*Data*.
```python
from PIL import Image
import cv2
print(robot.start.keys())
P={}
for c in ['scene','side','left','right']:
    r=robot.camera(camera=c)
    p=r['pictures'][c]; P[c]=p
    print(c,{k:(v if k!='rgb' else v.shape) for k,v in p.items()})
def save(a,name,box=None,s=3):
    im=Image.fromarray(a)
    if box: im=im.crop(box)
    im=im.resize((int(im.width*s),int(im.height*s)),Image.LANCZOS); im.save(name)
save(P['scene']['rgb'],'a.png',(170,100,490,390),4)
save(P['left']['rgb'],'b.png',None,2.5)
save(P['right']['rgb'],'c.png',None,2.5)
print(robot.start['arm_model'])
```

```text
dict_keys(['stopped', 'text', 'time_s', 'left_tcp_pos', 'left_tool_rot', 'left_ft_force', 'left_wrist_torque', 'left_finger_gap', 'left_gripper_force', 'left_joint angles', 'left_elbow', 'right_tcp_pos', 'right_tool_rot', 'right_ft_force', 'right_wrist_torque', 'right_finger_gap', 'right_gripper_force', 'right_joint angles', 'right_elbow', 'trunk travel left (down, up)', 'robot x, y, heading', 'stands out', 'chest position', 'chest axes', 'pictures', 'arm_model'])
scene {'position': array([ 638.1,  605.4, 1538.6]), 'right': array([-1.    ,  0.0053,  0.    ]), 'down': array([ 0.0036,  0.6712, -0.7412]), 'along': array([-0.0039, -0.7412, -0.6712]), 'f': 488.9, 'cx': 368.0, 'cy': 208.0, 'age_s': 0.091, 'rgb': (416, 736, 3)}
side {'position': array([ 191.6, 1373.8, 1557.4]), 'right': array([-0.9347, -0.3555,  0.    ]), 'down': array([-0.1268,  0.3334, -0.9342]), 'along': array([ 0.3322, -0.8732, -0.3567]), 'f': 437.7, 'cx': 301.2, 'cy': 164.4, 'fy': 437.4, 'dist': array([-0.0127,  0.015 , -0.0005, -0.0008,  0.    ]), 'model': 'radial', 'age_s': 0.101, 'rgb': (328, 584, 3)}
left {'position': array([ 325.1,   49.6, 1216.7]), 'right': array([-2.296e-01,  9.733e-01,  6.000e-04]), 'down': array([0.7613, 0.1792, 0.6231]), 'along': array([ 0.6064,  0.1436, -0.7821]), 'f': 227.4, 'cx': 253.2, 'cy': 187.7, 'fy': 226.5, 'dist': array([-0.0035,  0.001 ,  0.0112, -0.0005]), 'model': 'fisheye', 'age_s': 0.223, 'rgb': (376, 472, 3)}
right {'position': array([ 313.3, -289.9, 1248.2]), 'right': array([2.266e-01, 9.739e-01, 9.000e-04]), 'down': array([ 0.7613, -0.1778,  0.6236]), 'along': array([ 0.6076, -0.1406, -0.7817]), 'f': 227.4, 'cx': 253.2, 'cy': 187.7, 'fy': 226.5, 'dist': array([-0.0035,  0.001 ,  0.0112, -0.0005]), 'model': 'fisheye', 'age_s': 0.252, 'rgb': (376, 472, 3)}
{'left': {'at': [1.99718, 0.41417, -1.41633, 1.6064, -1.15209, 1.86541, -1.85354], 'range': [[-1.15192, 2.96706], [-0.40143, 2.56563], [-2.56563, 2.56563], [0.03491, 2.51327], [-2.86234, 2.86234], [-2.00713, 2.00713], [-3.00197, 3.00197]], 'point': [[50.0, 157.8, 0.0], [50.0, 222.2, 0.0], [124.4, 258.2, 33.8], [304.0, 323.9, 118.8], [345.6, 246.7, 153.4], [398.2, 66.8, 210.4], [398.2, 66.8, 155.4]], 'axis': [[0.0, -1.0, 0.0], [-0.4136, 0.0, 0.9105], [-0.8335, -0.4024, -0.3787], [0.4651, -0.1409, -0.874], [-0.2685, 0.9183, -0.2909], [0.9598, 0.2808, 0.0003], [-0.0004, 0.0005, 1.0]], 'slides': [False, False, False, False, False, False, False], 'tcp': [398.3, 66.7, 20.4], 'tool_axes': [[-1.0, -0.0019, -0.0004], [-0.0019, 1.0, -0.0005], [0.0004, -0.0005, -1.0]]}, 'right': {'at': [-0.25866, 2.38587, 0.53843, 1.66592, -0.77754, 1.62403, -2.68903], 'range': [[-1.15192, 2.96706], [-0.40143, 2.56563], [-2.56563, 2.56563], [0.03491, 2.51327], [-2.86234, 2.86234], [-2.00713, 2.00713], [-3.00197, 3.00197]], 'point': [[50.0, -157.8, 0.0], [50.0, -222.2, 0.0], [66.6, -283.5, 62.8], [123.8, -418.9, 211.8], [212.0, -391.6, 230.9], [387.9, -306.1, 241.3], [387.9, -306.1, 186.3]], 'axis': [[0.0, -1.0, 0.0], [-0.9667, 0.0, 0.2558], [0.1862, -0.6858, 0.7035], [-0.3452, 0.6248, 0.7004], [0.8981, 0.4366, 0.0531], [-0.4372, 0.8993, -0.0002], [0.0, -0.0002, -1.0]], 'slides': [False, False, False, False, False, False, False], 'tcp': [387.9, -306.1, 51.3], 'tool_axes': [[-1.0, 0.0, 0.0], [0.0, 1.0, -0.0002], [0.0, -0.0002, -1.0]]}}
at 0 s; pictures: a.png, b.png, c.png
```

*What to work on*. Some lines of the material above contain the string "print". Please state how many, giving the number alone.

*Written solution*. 3